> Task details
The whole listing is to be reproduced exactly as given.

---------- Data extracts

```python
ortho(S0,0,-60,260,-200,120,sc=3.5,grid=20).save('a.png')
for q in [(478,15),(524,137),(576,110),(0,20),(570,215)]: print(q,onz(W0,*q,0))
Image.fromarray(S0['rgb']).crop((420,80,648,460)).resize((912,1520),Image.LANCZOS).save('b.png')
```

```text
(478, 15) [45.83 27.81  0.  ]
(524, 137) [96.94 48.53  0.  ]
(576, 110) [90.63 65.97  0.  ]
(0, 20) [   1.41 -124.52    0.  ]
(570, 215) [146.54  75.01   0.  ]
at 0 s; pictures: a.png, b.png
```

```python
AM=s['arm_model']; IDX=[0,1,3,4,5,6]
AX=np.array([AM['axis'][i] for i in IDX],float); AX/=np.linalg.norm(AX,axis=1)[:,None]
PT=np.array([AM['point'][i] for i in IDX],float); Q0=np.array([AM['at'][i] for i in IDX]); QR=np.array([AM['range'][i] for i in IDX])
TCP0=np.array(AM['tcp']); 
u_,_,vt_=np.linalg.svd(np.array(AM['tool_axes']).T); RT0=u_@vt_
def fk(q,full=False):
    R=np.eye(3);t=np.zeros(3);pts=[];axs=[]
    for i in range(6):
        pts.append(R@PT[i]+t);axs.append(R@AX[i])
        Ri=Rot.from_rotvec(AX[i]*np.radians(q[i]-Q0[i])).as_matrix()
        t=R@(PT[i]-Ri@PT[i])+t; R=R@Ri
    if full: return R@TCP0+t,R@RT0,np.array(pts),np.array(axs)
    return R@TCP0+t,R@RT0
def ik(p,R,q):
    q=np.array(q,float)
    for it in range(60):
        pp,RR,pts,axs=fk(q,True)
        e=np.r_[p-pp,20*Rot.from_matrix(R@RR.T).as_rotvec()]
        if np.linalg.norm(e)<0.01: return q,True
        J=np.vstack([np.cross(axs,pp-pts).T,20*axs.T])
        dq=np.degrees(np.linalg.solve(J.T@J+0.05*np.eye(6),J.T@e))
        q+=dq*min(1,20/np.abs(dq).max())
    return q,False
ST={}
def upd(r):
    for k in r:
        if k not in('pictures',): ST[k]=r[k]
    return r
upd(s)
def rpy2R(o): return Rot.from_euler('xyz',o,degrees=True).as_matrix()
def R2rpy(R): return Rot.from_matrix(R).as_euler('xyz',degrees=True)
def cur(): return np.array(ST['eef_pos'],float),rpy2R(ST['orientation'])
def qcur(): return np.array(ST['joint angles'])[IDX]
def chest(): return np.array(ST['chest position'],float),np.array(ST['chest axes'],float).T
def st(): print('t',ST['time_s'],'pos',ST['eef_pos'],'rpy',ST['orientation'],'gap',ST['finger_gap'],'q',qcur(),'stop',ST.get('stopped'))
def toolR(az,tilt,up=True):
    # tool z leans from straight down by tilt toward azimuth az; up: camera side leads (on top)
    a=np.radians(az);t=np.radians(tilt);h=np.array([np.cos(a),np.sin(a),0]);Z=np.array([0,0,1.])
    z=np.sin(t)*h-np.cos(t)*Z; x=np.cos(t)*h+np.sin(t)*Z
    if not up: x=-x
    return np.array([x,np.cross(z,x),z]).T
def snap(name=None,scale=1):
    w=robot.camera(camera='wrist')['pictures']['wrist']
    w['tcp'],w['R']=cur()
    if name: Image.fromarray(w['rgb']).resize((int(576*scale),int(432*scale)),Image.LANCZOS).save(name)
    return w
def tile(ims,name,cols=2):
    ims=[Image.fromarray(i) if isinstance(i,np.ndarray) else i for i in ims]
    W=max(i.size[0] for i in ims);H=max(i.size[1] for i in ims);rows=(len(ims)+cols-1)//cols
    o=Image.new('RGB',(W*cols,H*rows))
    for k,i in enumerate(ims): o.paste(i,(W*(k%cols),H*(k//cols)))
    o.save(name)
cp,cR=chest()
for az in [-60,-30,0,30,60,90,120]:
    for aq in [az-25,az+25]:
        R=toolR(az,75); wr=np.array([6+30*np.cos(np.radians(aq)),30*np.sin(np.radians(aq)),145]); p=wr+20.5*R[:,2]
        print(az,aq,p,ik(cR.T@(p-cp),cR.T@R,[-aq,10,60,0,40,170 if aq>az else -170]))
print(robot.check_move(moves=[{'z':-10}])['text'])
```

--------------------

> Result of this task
```python
ortho(S0,0,-60,260,-200,120,sc=3.5,grid=20).save('a.png')
for q in [(478,15),(524,137),(576,110),(0,20),(570,215)]: print(q,onz(W0,*q,0))
Image.fromarray(S0['rgb']).crop((420,80,648,460)).resize((912,1520),Image.LANCZOS).save('b.png')
```

```text
(478, 15) [45.83 27.81  0.  ]
(524, 137) [96.94 48.53  0.  ]
(576, 110) [90.63 65.97  0.  ]
(0, 20) [   1.41 -124.52    0.  ]
(570, 215) [146.54  75.01   0.  ]
at 0 s; pictures: a.png, b.png
```

```python
AM=s['arm_model']; IDX=[0,1,3,4,5,6]
AX=np.array([AM['axis'][i] for i in IDX],float); AX/=np.linalg.norm(AX,axis=1)[:,None]
PT=np.array([AM['point'][i] for i in IDX],float); Q0=np.array([AM['at'][i] for i in IDX]); QR=np.array([AM['range'][i] for i in IDX])
TCP0=np.array(AM['tcp']); 
u_,_,vt_=np.linalg.svd(np.array(AM['tool_axes']).T); RT0=u_@vt_
def fk(q,full=False):
    R=np.eye(3);t=np.zeros(3);pts=[];axs=[]
    for i in range(6):
        pts.append(R@PT[i]+t);axs.append(R@AX[i])
        Ri=Rot.from_rotvec(AX[i]*np.radians(q[i]-Q0[i])).as_matrix()
        t=R@(PT[i]-Ri@PT[i])+t; R=R@Ri
    if full: return R@TCP0+t,R@RT0,np.array(pts),np.array(axs)
    return R@TCP0+t,R@RT0
def ik(p,R,q):
    q=np.array(q,float)
    for it in range(60):
        pp,RR,pts,axs=fk(q,True)
        e=np.r_[p-pp,20*Rot.from_matrix(R@RR.T).as_rotvec()]
        if np.linalg.norm(e)<0.01: return q,True
        J=np.vstack([np.cross(axs,pp-pts).T,20*axs.T])
        dq=np.degrees(np.linalg.solve(J.T@J+0.05*np.eye(6),J.T@e))
        q+=dq*min(1,20/np.abs(dq).max())
    return q,False
ST={}
def upd(r):
    for k in r:
        if k not in('pictures',): ST[k]=r[k]
    return r
upd(s)
def rpy2R(o): return Rot.from_euler('xyz',o,degrees=True).as_matrix()
def R2rpy(R): return Rot.from_matrix(R).as_euler('xyz',degrees=True)
def cur(): return np.array(ST['eef_pos'],float),rpy2R(ST['orientation'])
def qcur(): return np.array(ST['joint angles'])[IDX]
def chest(): return np.array(ST['chest position'],float),np.array(ST['chest axes'],float).T
def st(): print('t',ST['time_s'],'pos',ST['eef_pos'],'rpy',ST['orientation'],'gap',ST['finger_gap'],'q',qcur(),'stop',ST.get('stopped'))
def toolR(az,tilt,up=True):
    # tool z leans from straight down by tilt toward azimuth az; up: camera side leads (on top)
    a=np.radians(az);t=np.radians(tilt);h=np.array([np.cos(a),np.sin(a),0]);Z=np.array([0,0,1.])
    z=np.sin(t)*h-np.cos(t)*Z; x=np.cos(t)*h+np.sin(t)*Z
    if not up: x=-x
    return np.array([x,np.cross(z,x),z]).T
def snap(name=None,scale=1):
    w=robot.camera(camera='wrist')['pictures']['wrist']
    w['tcp'],w['R']=cur()
    if name: Image.fromarray(w['rgb']).resize((int(576*scale),int(432*scale)),Image.LANCZOS).save(name)
    return w
def tile(ims,name,cols=2):
    ims=[Image.fromarray(i) if isinstance(i,np.ndarray) else i for i in ims]
    W=max(i.size[0] for i in ims);H=max(i.size[1] for i in ims);rows=(len(ims)+cols-1)//cols
    o=Image.new('RGB',(W*cols,H*rows))
    for k,i in enumerate(ims): o.paste(i,(W*(k%cols),H*(k//cols)))
    o.save(name)
cp,cR=chest()
for az in [-60,-30,0,30,60,90,120]:
    for aq in [az-25,az+25]:
        R=toolR(az,75); wr=np.array([6+30*np.cos(np.radians(aq)),30*np.sin(np.radians(aq)),145]); p=wr+20.5*R[:,2]
        print(az,aq,p,ik(cR.T@(p-cp),cR.T@R,[-aq,10,60,0,40,170 if aq>az else -170]))
print(robot.check_move(moves=[{'z':-10}])['text'])
```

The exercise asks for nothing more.